The sign said this is the oldest preserved Jewish burying place of the city of Frankfurt, and the earliest provable burials. The oldest stone is for Hanna bat Alexander, died in 1272 and the last is 1828.

The cemetery was almost completely destroyed 1938-1942. In 1995, the outer wall was redesigned to be a memorial, with stone markers embedded all the way around memorializing the Jews who died during WWII.

Here is some good information about this sacred place:
Old Jewish Cemetery on Battonnstrasse
https://www.juedischesmuseum.de/en/visit/old-jewish-cemetery-frankfurt/
800 Years of Jewish History
Overview
The Jewish Cemetery on Battonnstrasse lies tucked away under a dense canopy of treetops in the southeast section of Frankfurt’s inner city. It is the second oldest preserved Jewish cemetery north of the Alps after the “Heiliger Sand” (Holy Sand) Jewish Cemetery in Worms, Germany. The oldest extant tombstone dates back to 1272–the oldest material evidence of Jewish life in Frankfurt.
The cemetery originally lay outside the city and was not included within the city walls until the city was expanded in 1333. Jewish communities of the surrounding areas that did not have their own cemetery also laid their dead to rest there until the 16th century. This hallowed ground served Frankfurt Jews as a final resting place until 1828. When Frankfurt’s new Main Cemetery was established, the Jewish community was also allotted a new cemetery on the south-eastern boundary of the new Main Cemetery, on Rat-Beil-Strasse. In 1929, a new Jewish cemetery was created flanking the north of the Main Cemetery, on Eckenheimer Landstrasse.

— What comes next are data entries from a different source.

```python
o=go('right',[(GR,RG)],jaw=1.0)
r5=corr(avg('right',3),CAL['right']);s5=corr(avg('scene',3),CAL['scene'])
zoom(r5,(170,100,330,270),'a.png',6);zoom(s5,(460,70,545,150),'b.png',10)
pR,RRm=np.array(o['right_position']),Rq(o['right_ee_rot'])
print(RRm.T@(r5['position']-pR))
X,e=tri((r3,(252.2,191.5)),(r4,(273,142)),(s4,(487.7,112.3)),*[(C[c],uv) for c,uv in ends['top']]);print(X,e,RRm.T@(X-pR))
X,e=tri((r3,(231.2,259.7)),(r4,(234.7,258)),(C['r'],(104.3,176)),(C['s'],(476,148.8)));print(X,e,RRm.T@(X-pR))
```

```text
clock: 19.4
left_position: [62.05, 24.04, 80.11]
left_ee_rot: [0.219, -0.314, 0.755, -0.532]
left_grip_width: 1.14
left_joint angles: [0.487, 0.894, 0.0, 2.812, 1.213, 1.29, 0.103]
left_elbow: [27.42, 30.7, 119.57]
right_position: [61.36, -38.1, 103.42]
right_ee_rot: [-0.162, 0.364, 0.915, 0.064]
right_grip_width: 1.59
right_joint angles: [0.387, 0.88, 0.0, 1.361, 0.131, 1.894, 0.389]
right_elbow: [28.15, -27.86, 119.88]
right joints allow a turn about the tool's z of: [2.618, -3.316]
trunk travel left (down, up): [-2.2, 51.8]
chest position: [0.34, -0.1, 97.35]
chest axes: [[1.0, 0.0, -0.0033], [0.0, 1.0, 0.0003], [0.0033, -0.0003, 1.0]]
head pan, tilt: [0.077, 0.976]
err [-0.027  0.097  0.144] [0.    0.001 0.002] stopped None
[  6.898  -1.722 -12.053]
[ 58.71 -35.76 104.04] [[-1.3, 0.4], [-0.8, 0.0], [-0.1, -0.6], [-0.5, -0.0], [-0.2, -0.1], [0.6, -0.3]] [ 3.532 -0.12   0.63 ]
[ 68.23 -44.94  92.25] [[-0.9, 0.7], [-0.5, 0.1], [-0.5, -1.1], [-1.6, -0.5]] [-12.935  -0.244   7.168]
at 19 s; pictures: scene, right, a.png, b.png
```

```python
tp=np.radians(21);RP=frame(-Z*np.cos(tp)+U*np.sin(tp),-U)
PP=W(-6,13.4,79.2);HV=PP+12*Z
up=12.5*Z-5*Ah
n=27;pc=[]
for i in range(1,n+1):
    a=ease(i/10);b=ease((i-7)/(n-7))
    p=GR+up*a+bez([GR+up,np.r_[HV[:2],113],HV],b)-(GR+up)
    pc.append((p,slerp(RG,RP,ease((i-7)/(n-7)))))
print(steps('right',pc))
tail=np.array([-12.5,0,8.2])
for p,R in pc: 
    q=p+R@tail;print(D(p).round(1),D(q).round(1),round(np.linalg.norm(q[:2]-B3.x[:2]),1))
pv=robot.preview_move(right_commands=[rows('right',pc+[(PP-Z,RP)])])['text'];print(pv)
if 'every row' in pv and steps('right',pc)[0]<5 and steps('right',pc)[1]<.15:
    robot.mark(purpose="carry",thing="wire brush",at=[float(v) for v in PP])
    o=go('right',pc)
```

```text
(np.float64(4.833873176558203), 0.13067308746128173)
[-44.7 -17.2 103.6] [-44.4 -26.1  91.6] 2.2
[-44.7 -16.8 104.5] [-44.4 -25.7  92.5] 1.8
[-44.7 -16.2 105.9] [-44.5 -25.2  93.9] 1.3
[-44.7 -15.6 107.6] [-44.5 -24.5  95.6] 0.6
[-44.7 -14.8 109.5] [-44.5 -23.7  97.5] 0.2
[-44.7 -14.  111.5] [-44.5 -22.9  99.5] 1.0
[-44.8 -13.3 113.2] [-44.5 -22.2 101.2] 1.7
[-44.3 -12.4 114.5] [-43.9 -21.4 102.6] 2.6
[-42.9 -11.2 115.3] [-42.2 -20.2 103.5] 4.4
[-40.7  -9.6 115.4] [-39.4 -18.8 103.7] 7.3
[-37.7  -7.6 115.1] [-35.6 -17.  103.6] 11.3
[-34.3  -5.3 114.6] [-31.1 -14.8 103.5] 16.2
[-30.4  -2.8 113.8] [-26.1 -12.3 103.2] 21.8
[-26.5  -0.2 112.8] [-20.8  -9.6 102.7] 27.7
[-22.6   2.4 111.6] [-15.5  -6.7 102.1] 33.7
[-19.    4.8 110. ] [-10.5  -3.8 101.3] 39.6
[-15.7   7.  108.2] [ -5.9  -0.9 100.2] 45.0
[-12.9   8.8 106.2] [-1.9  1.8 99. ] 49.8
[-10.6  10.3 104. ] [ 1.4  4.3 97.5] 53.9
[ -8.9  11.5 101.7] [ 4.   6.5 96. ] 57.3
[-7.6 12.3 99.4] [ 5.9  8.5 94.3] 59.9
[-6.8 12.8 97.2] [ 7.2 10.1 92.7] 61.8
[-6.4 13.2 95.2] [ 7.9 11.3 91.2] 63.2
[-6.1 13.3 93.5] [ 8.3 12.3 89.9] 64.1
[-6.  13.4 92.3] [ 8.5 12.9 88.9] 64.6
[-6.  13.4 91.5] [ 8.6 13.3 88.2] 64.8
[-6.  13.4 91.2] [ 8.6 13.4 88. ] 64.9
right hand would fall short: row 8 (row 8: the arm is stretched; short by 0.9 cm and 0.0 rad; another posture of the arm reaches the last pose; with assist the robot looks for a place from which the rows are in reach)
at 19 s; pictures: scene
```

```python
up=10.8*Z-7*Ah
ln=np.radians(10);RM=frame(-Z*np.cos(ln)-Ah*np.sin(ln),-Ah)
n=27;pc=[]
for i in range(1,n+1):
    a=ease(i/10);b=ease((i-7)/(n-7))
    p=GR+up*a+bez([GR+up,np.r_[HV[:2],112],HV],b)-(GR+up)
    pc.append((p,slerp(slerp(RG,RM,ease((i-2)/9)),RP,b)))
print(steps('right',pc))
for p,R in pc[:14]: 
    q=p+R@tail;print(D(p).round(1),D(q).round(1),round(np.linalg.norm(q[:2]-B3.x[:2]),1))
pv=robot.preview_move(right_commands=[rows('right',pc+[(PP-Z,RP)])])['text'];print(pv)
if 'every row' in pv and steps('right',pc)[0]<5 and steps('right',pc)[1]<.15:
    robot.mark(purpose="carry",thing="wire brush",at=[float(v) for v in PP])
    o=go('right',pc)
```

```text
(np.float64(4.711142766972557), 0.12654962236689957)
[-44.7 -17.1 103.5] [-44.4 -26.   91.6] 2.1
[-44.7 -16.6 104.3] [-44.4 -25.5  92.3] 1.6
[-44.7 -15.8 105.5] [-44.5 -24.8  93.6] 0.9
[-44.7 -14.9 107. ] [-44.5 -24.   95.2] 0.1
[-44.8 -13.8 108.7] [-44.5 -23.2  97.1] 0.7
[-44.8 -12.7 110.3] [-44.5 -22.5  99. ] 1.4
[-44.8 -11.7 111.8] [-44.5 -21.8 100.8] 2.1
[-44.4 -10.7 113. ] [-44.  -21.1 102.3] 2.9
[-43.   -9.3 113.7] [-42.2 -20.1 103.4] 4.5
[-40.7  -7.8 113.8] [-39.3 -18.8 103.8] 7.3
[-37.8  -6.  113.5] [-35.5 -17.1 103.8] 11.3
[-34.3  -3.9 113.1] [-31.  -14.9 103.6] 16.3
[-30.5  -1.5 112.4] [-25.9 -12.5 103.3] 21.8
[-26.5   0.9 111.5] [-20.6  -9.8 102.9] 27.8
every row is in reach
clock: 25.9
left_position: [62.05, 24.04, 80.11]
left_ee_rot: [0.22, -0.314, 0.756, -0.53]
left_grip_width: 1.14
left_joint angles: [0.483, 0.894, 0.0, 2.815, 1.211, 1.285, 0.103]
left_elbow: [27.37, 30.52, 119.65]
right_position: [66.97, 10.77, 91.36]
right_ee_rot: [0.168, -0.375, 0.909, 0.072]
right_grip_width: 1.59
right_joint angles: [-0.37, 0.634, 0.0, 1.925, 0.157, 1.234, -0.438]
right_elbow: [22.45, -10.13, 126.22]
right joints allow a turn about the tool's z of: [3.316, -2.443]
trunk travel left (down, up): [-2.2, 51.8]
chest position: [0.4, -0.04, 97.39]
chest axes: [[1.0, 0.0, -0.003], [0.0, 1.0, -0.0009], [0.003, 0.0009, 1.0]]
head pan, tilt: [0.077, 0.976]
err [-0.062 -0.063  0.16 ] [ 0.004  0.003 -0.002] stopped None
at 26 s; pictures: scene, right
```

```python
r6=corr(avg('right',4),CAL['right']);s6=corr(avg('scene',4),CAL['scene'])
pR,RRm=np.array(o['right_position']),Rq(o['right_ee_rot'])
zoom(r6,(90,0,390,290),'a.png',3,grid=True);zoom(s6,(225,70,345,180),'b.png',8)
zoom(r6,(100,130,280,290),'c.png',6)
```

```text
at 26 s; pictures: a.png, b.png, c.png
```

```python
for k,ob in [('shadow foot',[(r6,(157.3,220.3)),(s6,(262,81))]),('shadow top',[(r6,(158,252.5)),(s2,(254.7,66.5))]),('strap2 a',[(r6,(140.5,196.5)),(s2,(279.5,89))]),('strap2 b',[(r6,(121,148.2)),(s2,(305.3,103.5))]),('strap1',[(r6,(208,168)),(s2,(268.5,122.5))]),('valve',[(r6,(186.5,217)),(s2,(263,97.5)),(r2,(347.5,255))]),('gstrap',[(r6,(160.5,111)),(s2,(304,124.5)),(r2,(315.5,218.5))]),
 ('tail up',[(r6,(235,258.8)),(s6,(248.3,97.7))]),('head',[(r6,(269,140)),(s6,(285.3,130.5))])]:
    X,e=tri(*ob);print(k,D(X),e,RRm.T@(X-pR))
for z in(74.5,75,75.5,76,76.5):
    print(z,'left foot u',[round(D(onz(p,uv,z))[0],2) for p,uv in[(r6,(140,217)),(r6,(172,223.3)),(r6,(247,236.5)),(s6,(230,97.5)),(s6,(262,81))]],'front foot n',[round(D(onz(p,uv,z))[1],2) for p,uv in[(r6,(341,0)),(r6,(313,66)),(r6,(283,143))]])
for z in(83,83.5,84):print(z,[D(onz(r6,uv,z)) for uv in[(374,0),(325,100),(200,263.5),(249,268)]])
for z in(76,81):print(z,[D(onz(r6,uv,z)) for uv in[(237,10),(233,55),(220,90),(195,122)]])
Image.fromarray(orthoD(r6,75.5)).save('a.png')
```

It is still used for interment today.
Expropriation and Destruction
In 1939, the Jewish community was forced to sell their cemeteries along with their other properties to the City of Frankfurt. The plan was to level the Battonnstrasse cemetery. Demolishment of the almost 6,500 gravestones commenced at the beginning of 1943. Some 175 selected tombstones, of historical importance or particular value in an artistic sense, were removed in advance to the cemetery on Rat-Beil-Strasse. The demolition work on the cemetery was halted due to bombings and debris and rubble dumped there instead. As a result, 2,500 tombstones remained fully preserved, along with thousands of shattered tombstone fragments.
Presentation by the Lord Mayor to the city councillors, December 23, 1942
“The old Jewish cemetery on Dominikanerplatz is to be cleared as soon as possible and prepared for use as a dumping ground should there be major building damage caused by enemy air raids. […] The costs for removing some 7,000 tombstones and part of the trees amount to approximately RM 35,000.”
Jewish Community Frankfurt
The cemetery was returned to the newly formed Jewish Community after the end of Nazi rule. However the clean-up work on the cemetery continued until the end of the 1950s. The tombstones that had been removed to Rat-Beil-Strasse were returned and stacked up along the inside of the cemetery wall, as their original location could no longer be determined. The tombstones of some well-known personalities such as Mayer Amschel Rothschild and Rabbi Nathan Adler were grouped together in a corner at the southern wall. Between 1991 and 1999, the cemetery was pictorially and textually documented. Images of the tombstones and their epitaphs along with translations and commentaries have been published on the website of the Salomon Ludwig Steinheim Institute in Essen.















Many of the gravestones in the cemetery bear images such as a rabbit, a windmill, or a fish trap. The houses in the Judengasse didn’t have house numbers. The marks on the gravestones show in which house on the Judengasse the deceased lived.









Visiting these old sacred places always causes me to pause and consider the eternities and God’s plan for each of us. I am grateful that all things will be restored, bone, skin, flesh and even stone.